Наоми молча кивнула. Она помнила ту девочку. А Нарамаро-сан за время своего короткого пребывания в поместье успел немного рассказать ей о Хоши Тайра.
— Очень храбрая и очень глупая девочка. Она приходила ко мне в подземелья, пока я гнил в клетке. Хоши помогла мне в плену. Думаю, это достойное имя для нашей дочери.
— Нарамаро-сан сказал, что она не пережила атаку на поместье и умерла от страха… — Наоми подняла на Такеши полный сомнения взгляд и отпрянула назад в испуге, когда увидела гримасу, исказившую его лицо. Его рот скривился в ожесточенной усмешке, но голос был полон горечи.
— Нарамаро рассказал это тебе и Акико-сан?
— Да, — медленно отозвалась Наоми.
— Верно, он бережет невесту, — Такеши помассировал переносицу. — Девочку убили, и мы не знаем, сделал ли это кто-то из ее родни, или наши солдаты.
Наоми изо всех сил попыталась не вскрикнуть и не прижать ладони к губам. Но невозможно сохранить на лице отстраненное выражение, когда твой муж говорит тебе, что убили маленькую девочку, которая однажды его спасла. И это мог быть кто-то из его людей. Или — что хуже — родные самое девочки…
«Лучше бы ты тоже меня берег», — прикрыв глаза, подумала Наоми.
— Ты бы то же убил ее, если бы нашел? — спросила она прямо, когда убедилась, что голос не подведет ее и не будет дрожать.
Такеши одарил ее тяжелым, мрачным взглядом и стиснул зубы так сильно, что по скулам заходили желваки.
— Нельзя оставлять в живых никого из клана, который ты уничтожаешь. Даже несмышленых младенцев. Однажды они вырастут и захотят расплатиться за милосердие кровью. Так меня учили, — заговорил он.

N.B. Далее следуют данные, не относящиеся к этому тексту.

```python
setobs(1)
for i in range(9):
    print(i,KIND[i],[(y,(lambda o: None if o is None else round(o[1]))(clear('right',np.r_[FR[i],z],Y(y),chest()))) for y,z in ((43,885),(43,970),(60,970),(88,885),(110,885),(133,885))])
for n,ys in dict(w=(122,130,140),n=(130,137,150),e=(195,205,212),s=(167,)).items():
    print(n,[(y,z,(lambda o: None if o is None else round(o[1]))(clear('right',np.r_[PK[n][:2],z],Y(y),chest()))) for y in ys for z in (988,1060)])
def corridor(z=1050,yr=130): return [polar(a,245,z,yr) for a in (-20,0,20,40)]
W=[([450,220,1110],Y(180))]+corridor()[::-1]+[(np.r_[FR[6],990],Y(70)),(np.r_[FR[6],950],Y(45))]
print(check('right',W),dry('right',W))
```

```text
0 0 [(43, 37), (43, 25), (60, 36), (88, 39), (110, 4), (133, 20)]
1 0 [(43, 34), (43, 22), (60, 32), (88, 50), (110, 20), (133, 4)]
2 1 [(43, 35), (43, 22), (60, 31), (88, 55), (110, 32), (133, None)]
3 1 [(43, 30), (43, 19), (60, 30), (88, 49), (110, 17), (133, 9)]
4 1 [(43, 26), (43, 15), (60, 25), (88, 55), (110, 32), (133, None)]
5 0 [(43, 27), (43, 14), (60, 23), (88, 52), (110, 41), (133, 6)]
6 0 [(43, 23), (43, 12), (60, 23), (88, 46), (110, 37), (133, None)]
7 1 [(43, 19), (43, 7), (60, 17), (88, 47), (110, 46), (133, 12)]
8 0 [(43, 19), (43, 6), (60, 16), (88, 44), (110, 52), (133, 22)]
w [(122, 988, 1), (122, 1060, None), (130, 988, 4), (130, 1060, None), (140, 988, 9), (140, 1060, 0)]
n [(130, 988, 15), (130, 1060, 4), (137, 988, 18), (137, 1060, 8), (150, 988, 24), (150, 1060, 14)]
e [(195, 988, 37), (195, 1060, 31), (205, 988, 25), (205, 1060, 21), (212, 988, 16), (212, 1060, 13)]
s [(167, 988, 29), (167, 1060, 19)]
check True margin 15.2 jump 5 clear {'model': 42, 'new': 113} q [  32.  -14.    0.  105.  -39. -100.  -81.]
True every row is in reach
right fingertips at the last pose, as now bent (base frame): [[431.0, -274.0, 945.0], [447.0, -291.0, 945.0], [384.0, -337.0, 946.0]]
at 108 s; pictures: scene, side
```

Он по-прежнему держал руку на бедре и не притрагивался к чаю. И смотрел на Наоми уставшим взглядом, словно объяснял ей эту прописную истину в тысячный раз.
«Я никогда не привыкну», — подумала она.
— Но я не знаю, как бы я поступил, — тихо добавил Такеши. — Я уже не тот самурай, которым был раньше, — и с горькой усмешкой он указал на обрубок на месте левой руки.
— Это ничего не меняет, — Наоми с трудом сдерживала слезы.
Ее сердце разрывалось на части от горячего сочувствия и жалости. Она знала, что ее муж не потерпит от нее ни первого, ни второго, но не могла приказать себе не чувствовать.
— Даже с отрубленной рукой ты остаешься величайшим самураем! — пылко договорила Наоми и почувствовала, как щеки окрасил смущенный румянец.
Губы Такеши дрогнули в намеке на улыбку.
— Не знал, что в мою жену вселился Мамору, — он мягко усмехнулся. — Тебя огорчили мои слова про Хоши, — следы былого веселья вмиг исчезли с лица Такеши, стоило ему вновь заговорить о девочке.